Welfare Recipients’ Fight Against Credit Discrimination
Black women living in majority-Black neighborhoods were especially disadvantaged by their lack of access to fairly priced consumer credit. In the 1960s, most male-headed, white middle-class families—and many in the working class as well—had access to “revolving” credit accounts at large department stores. These stores charged 1.5 percent interest on their credit accounts. In contrast, most Black urbanites of any gender had difficulty accessing consumer credit, regardless of their income or spending habits.Footnote 26 For example, a Federal Trade Commission study of a major consumer finance institution’s lending in 1970–1971 found that applicants were required to state their racial identity, whether white, Black, or “of Spanish origin.” Applicants received seven points for being white, four points for being of “Spanish origin,” and zero points if Black. Some companies also refused to lend in certain “blacked out” areas. As an FTC official reported, these were “largely black, low-income neighborhoods in large cities.”Footnote 27
In low-income minority areas, 93 percent of retailers’ sales were made on installments, with payments spread out over months or years. In contrast to the 1.5-percent interest rate charged by department stores, installment merchants sold shoddy, overpriced merchandise at interest rates of 33 percent or higher.Footnote 28 Thus, in consumer credit as in housing loans, Black women and Latinas experienced the double impact of racist and sexist credit practices.

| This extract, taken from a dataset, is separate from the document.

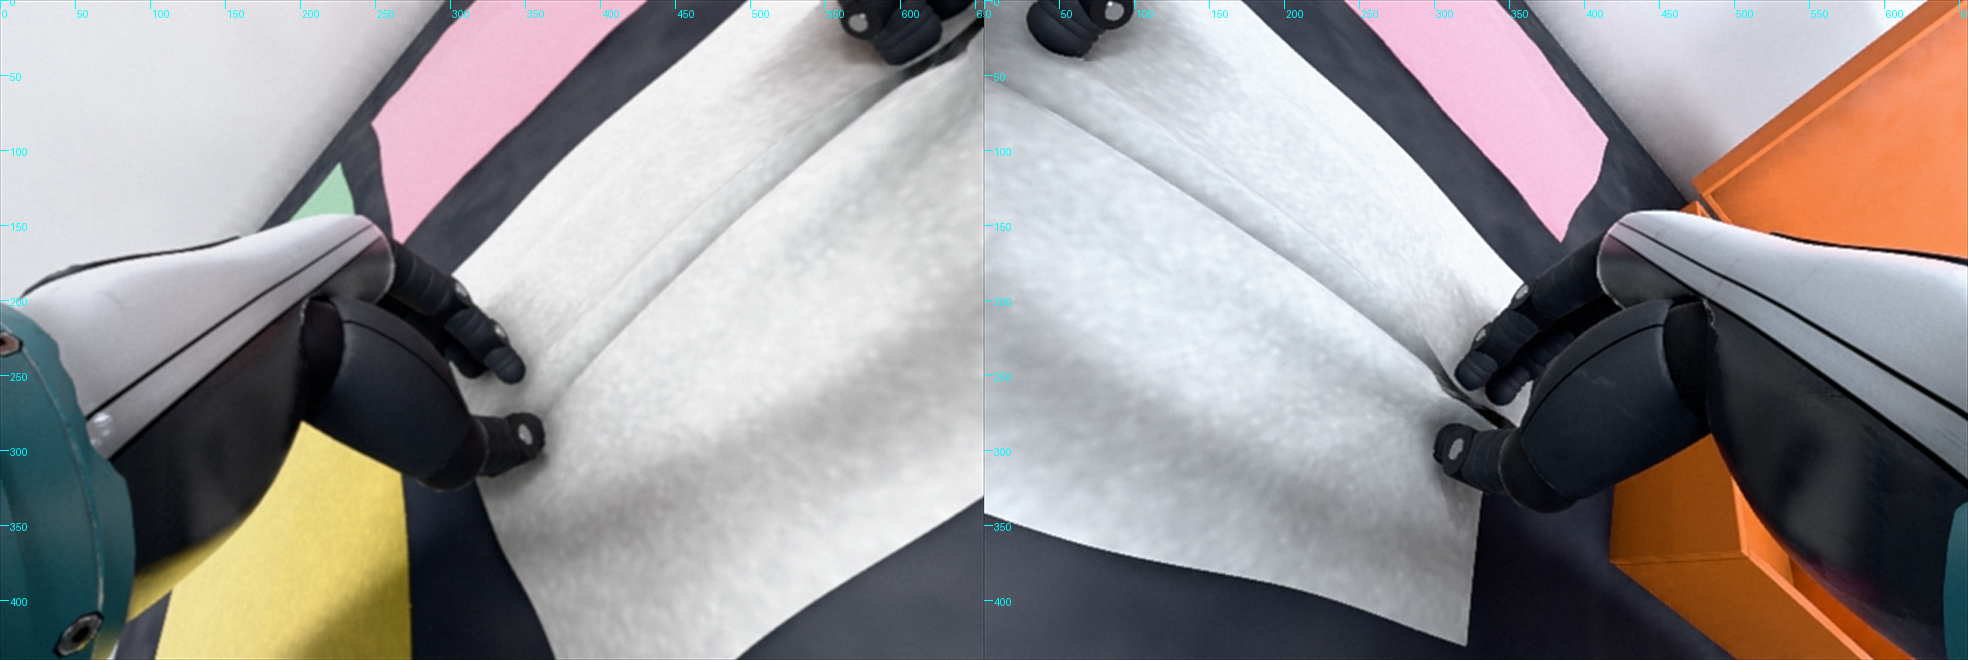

This might explain why the National Welfare Rights Organization (NWRO) fought to get its members access to fairly priced credit in 1968, two years before the larger feminist movement tackled this issue.Footnote 29 In the decade before the passage of the ECOA, welfare recipients were almost entirely women and disproportionately African American. Several scholars have discussed welfare recipients’ fight for fairly priced consumer credit, casting it as a legitimate civil rights issue.Footnote 30 In contrast to more recent scholars who treat consumer credit as a concern for elite white women only, late-1960s activists knew that poor people, including poor Black women, needed credit for survival. As NWRO head George Wiley explained, poor women’s income was received in “small periodic amounts,” but “living costs cannot be paid in small periodic amounts…” Credit was therefore not a “lascivious indulgence,” but a necessity.Footnote 31
Installment merchants were notorious for taking advantage of welfare recipients’ vulnerability, for example, by raising prices on the day welfare checks arrived, or threatening to inform case workers about their purchases, thus threatening their bare-bones income.Footnote 32 Black women on welfare faced obstacles to reasonably priced credit because of their race, their gender, their marital status, and of course, their poverty. When such women applied for credit at downtown department stores, such as Sears or Montgomery Ward, which served working- and middle-class clientele, they were denied automatically. Most had few alternatives to the overpriced, high-interest goods available in their segregated neighborhoods.Footnote 33
As historian Felicia Kornbluh explains, the National Welfare Rights Organization protested these conditions. In 1968, they created programs to provide members with fairly priced consumer credit. For example, the Philadelphia Welfare Rights Organization screened and certified members for creditworthiness. Those who passed would be eligible for low-priced credit at certain department stores. As organizer Margie Jefferson explained, this program helped free recipients from “buying inferior merchandise at high prices in the ghetto.”Footnote 34
The Philadelphia program was copied by other welfare rights organizations. They achieved some victories, including temporary credit agreements with Sears department stores in Philadelphia; Memphis; Pontiac, Michigan; and Portsmouth and Cincinnati, Ohio, and with a Korvette’s department store.Footnote 35 NWRO protests inspired a backlash, epitomized by a white male ironworker’s complaint, captured by journalist Pete Hamill, about “some fat welfare bitch … demanding a credit card at Korvette’s,” when “I work for a living and I can’t get a credit card at Korvette’s … you see that, and you want to go out and strangle someone.”Footnote 36
Yet the NWRO’s protests also likely raised public awareness of welfare recipients’ and other poor individuals’ need for fairly priced consumer credit.Footnote 37 Mid-1960s urban uprisings also revealed the problem of exploitative credit practices in Black urban areas. During some of the upheavals, the shops of installment credit merchants were targeted and their records burned.Footnote 38 This prompted congressional hearings on “Consumer Credit and the Poor,” held in April 1968, shortly after Martin Luther King Jr.’s murder. The hearings were convened by Sen. William Proxmire (D-WI), a “tight-money progressive” who would play a key role in passing laws to fight bank redlining.Footnote 39 They spurred the passage of the 1968 Consumer Credit Protection Act, which created a National Commission on Consumer Finance. The latter soon turned its attention to credit discrimination against women.Footnote 40 Battles against sexism in credit thus emerged in tandem with struggles against other forms of credit discrimination.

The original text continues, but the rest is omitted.